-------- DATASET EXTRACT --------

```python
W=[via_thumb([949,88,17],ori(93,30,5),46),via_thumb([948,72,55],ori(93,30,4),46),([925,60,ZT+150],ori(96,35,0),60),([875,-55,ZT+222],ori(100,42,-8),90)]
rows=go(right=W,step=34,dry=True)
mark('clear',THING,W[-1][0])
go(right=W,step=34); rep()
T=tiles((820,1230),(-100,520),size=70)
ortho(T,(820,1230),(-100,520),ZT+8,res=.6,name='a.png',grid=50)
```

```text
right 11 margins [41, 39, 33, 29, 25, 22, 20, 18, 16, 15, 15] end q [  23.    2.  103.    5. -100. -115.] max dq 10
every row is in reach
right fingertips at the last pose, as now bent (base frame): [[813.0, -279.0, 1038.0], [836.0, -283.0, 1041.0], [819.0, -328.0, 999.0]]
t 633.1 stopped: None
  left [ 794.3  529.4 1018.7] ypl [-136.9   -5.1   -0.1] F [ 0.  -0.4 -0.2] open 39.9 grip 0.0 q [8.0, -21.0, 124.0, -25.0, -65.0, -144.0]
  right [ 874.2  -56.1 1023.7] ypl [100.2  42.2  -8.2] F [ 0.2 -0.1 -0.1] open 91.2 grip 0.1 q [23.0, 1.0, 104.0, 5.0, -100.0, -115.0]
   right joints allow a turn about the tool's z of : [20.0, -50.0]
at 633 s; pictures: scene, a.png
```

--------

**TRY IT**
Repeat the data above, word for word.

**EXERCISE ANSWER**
```python
W=[via_thumb([949,88,17],ori(93,30,5),46),via_thumb([948,72,55],ori(93,30,4),46),([925,60,ZT+150],ori(96,35,0),60),([875,-55,ZT+222],ori(100,42,-8),90)]
rows=go(right=W,step=34,dry=True)
mark('clear',THING,W[-1][0])
go(right=W,step=34); rep()
T=tiles((820,1230),(-100,520),size=70)
ortho(T,(820,1230),(-100,520),ZT+8,res=.6,name='a.png',grid=50)
```

```text
right 11 margins [41, 39, 33, 29, 25, 22, 20, 18, 16, 15, 15] end q [  23.    2.  103.    5. -100. -115.] max dq 10
every row is in reach
right fingertips at the last pose, as now bent (base frame): [[813.0, -279.0, 1038.0], [836.0, -283.0, 1041.0], [819.0, -328.0, 999.0]]
t 633.1 stopped: None
  left [ 794.3  529.4 1018.7] ypl [-136.9   -5.1   -0.1] F [ 0.  -0.4 -0.2] open 39.9 grip 0.0 q [8.0, -21.0, 124.0, -25.0, -65.0, -144.0]
  right [ 874.2  -56.1 1023.7] ypl [100.2  42.2  -8.2] F [ 0.2 -0.1 -0.1] open 91.2 grip 0.1 q [23.0, 1.0, 104.0, 5.0, -100.0, -115.0]
   right joints allow a turn about the tool's z of : [20.0, -50.0]
at 633 s; pictures: scene, a.png
```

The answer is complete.